Despite the attained consensus with regard to most antibiotic treatment regimens, the optimal treatment method for IE, in particular when associated with an MRSA infection, is still under dispute. New reports keep appearing, most commonly on experimental studies with the use of new lipoglycopeptide antibiotics, indicating their possible applications in more severe IE forms. The long half-life, which differentiates dalbavancin from other antibiotics, raises hope for the possibility of future treatment continuation in certain patients with the use of dalbavancin in an outpatient setting. Such a treatment method would contribute to shortening of the hospitalisation time, which would certainly decrease the level of exposure of the patient to nosocomial infections and reduce the treatment costs.

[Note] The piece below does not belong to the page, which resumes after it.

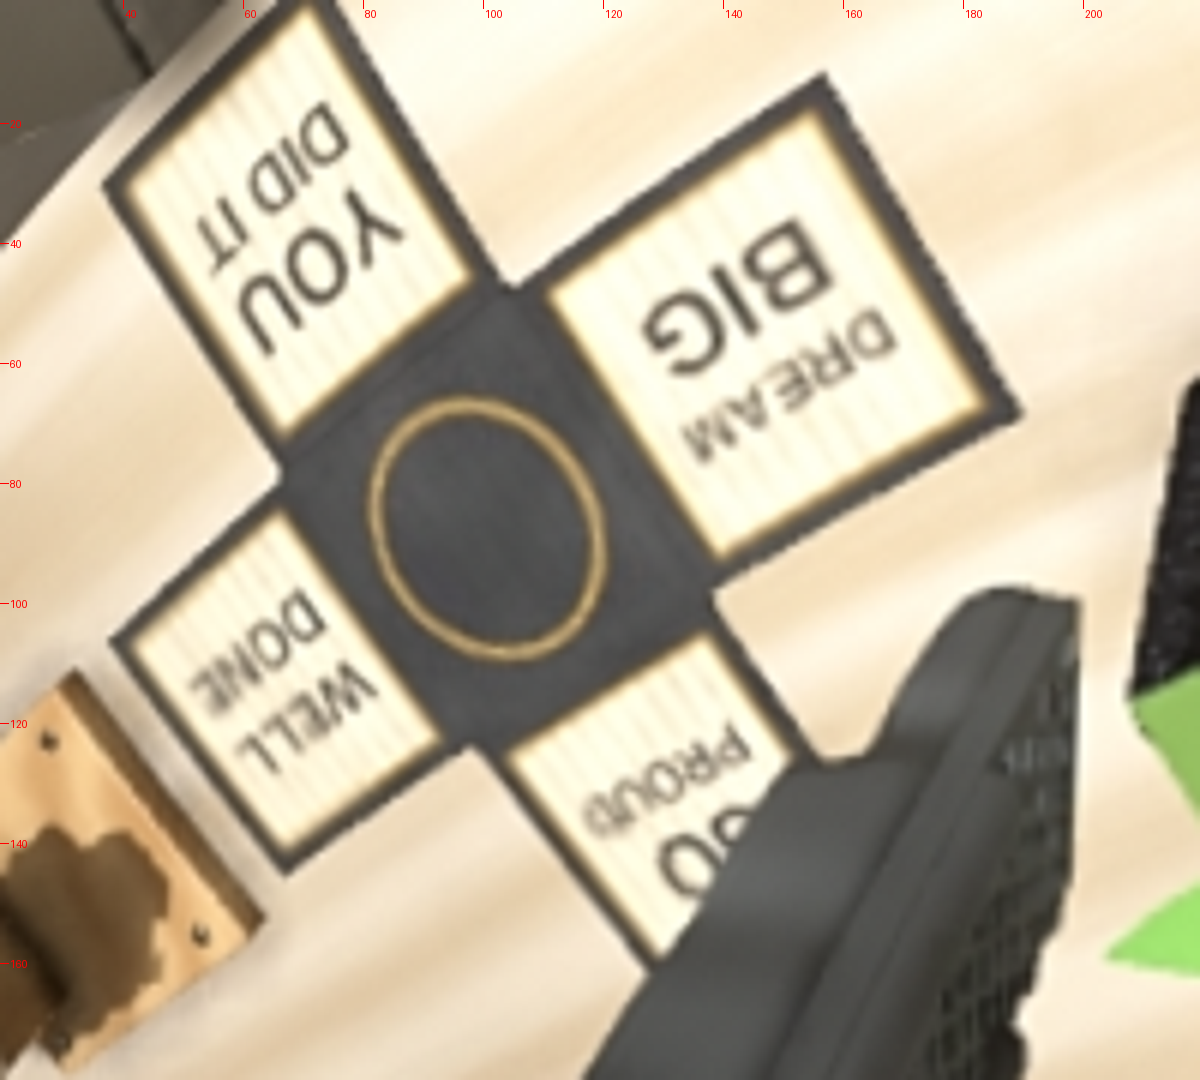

Treatment of an IE patient requires the teamwork of specialists in multiple areas of medicine, such as cardiologists, cardiac surgeons, microbiologists, specialists of infectious diseases, neurologists, neurosurgeons, and ischaemic disease specialists. Modelled on the “Heart Team”, the “Endocarditis Team” has been created; its members are to jointly make decisions about the selection of the optimum treatment method of IE. Such a multidisciplinary approach to the patient significantly reduces the mortality of IE patients [10].